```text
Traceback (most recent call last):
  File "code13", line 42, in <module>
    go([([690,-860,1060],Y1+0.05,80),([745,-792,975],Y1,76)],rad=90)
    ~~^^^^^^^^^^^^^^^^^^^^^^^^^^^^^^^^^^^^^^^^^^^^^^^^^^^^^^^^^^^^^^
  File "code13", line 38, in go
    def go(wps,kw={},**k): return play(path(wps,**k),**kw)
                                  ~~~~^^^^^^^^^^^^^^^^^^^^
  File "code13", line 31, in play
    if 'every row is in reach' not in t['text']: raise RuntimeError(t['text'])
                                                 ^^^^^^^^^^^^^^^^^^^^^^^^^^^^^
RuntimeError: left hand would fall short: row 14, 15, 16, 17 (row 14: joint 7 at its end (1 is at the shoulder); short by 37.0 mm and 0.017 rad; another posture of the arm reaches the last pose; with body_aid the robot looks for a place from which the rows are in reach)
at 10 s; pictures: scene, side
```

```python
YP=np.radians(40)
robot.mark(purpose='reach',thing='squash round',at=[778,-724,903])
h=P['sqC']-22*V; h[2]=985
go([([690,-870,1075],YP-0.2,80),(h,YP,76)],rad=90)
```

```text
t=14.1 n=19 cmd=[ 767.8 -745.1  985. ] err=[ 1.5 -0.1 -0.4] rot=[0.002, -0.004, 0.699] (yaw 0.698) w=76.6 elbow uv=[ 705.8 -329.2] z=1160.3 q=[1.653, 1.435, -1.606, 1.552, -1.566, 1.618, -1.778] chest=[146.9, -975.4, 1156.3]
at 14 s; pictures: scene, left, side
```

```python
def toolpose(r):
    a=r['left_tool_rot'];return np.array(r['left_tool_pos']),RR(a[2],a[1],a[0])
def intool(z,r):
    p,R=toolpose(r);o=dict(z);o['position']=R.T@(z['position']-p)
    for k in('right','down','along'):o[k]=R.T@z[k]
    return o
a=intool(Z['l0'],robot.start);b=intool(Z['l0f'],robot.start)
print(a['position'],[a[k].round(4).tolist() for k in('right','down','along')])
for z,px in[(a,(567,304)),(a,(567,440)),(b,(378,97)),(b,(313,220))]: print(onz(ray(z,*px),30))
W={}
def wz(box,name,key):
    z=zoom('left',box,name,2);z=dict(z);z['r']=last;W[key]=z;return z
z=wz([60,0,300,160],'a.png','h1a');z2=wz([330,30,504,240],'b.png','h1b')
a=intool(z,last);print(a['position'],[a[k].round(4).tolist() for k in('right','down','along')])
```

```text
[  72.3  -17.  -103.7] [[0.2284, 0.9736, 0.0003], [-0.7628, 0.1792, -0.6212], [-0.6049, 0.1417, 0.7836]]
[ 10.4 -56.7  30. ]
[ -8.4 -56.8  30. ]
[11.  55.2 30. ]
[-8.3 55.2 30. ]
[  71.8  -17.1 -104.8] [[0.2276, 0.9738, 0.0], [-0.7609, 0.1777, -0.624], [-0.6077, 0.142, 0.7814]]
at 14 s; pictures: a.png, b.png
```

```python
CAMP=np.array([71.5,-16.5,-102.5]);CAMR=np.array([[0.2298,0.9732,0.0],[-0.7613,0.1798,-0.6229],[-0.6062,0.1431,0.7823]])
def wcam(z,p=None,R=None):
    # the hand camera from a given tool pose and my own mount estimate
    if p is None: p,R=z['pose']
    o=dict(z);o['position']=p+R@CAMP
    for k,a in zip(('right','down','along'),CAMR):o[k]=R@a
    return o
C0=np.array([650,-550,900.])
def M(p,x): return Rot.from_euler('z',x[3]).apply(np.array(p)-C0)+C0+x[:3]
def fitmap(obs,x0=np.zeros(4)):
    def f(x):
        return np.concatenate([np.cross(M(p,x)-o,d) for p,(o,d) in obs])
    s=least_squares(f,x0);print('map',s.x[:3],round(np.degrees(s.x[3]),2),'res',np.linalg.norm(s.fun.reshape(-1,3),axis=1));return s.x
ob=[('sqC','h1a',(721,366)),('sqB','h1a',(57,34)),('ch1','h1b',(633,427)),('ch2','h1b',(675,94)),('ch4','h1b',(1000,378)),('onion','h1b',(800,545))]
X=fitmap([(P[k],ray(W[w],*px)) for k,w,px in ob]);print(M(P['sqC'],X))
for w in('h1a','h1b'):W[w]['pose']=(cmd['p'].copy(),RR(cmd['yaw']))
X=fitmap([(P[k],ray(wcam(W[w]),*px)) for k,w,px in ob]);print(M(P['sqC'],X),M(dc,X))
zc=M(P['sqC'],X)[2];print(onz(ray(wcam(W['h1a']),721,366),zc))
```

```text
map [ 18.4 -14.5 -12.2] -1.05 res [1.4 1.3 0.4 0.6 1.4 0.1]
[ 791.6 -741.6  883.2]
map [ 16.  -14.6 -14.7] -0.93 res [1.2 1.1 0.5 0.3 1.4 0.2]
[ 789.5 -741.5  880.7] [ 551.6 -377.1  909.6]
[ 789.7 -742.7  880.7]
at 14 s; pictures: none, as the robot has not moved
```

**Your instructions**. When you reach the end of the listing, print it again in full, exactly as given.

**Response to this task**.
```text
Traceback (most recent call last):
  File "code13", line 42, in <module>
    go([([690,-860,1060],Y1+0.05,80),([745,-792,975],Y1,76)],rad=90)
    ~~^^^^^^^^^^^^^^^^^^^^^^^^^^^^^^^^^^^^^^^^^^^^^^^^^^^^^^^^^^^^^^
  File "code13", line 38, in go
    def go(wps,kw={},**k): return play(path(wps,**k),**kw)
                                  ~~~~^^^^^^^^^^^^^^^^^^^^
  File "code13", line 31, in play
    if 'every row is in reach' not in t['text']: raise RuntimeError(t['text'])
                                                 ^^^^^^^^^^^^^^^^^^^^^^^^^^^^^
RuntimeError: left hand would fall short: row 14, 15, 16, 17 (row 14: joint 7 at its end (1 is at the shoulder); short by 37.0 mm and 0.017 rad; another posture of the arm reaches the last pose; with body_aid the robot looks for a place from which the rows are in reach)
at 10 s; pictures: scene, side
```

```python
YP=np.radians(40)
robot.mark(purpose='reach',thing='squash round',at=[778,-724,903])
h=P['sqC']-22*V; h[2]=985
go([([690,-870,1075],YP-0.2,80),(h,YP,76)],rad=90)
```

```text
t=14.1 n=19 cmd=[ 767.8 -745.1  985. ] err=[ 1.5 -0.1 -0.4] rot=[0.002, -0.004, 0.699] (yaw 0.698) w=76.6 elbow uv=[ 705.8 -329.2] z=1160.3 q=[1.653, 1.435, -1.606, 1.552, -1.566, 1.618, -1.778] chest=[146.9, -975.4, 1156.3]
at 14 s; pictures: scene, left, side
```

```python
def toolpose(r):
    a=r['left_tool_rot'];return np.array(r['left_tool_pos']),RR(a[2],a[1],a[0])
def intool(z,r):
    p,R=toolpose(r);o=dict(z);o['position']=R.T@(z['position']-p)
    for k in('right','down','along'):o[k]=R.T@z[k]
    return o
a=intool(Z['l0'],robot.start);b=intool(Z['l0f'],robot.start)
print(a['position'],[a[k].round(4).tolist() for k in('right','down','along')])
for z,px in[(a,(567,304)),(a,(567,440)),(b,(378,97)),(b,(313,220))]: print(onz(ray(z,*px),30))
W={}
def wz(box,name,key):
    z=zoom('left',box,name,2);z=dict(z);z['r']=last;W[key]=z;return z
z=wz([60,0,300,160],'a.png','h1a');z2=wz([330,30,504,240],'b.png','h1b')
a=intool(z,last);print(a['position'],[a[k].round(4).tolist() for k in('right','down','along')])
```

```text
[  72.3  -17.  -103.7] [[0.2284, 0.9736, 0.0003], [-0.7628, 0.1792, -0.6212], [-0.6049, 0.1417, 0.7836]]
[ 10.4 -56.7  30. ]
[ -8.4 -56.8  30. ]
[11.  55.2 30. ]
[-8.3 55.2 30. ]
[  71.8  -17.1 -104.8] [[0.2276, 0.9738, 0.0], [-0.7609, 0.1777, -0.624], [-0.6077, 0.142, 0.7814]]
at 14 s; pictures: a.png, b.png
```

```python
CAMP=np.array([71.5,-16.5,-102.5]);CAMR=np.array([[0.2298,0.9732,0.0],[-0.7613,0.1798,-0.6229],[-0.6062,0.1431,0.7823]])
def wcam(z,p=None,R=None):
    # the hand camera from a given tool pose and my own mount estimate
    if p is None: p,R=z['pose']
    o=dict(z);o['position']=p+R@CAMP
    for k,a in zip(('right','down','along'),CAMR):o[k]=R@a
    return o
C0=np.array([650,-550,900.])
def M(p,x): return Rot.from_euler('z',x[3]).apply(np.array(p)-C0)+C0+x[:3]
def fitmap(obs,x0=np.zeros(4)):
    def f(x):
        return np.concatenate([np.cross(M(p,x)-o,d) for p,(o,d) in obs])
    s=least_squares(f,x0);print('map',s.x[:3],round(np.degrees(s.x[3]),2),'res',np.linalg.norm(s.fun.reshape(-1,3),axis=1));return s.x
ob=[('sqC','h1a',(721,366)),('sqB','h1a',(57,34)),('ch1','h1b',(633,427)),('ch2','h1b',(675,94)),('ch4','h1b',(1000,378)),('onion','h1b',(800,545))]
X=fitmap([(P[k],ray(W[w],*px)) for k,w,px in ob]);print(M(P['sqC'],X))
for w in('h1a','h1b'):W[w]['pose']=(cmd['p'].copy(),RR(cmd['yaw']))
X=fitmap([(P[k],ray(wcam(W[w]),*px)) for k,w,px in ob]);print(M(P['sqC'],X),M(dc,X))
zc=M(P['sqC'],X)[2];print(onz(ray(wcam(W['h1a']),721,366),zc))
```

```text
map [ 18.4 -14.5 -12.2] -1.05 res [1.4 1.3 0.4 0.6 1.4 0.1]
[ 791.6 -741.6  883.2]
map [ 16.  -14.6 -14.7] -0.93 res [1.2 1.1 0.5 0.3 1.4 0.2]
[ 789.5 -741.5  880.7] [ 551.6 -377.1  909.6]
[ 789.7 -742.7  880.7]
at 14 s; pictures: none, as the robot has not moved
```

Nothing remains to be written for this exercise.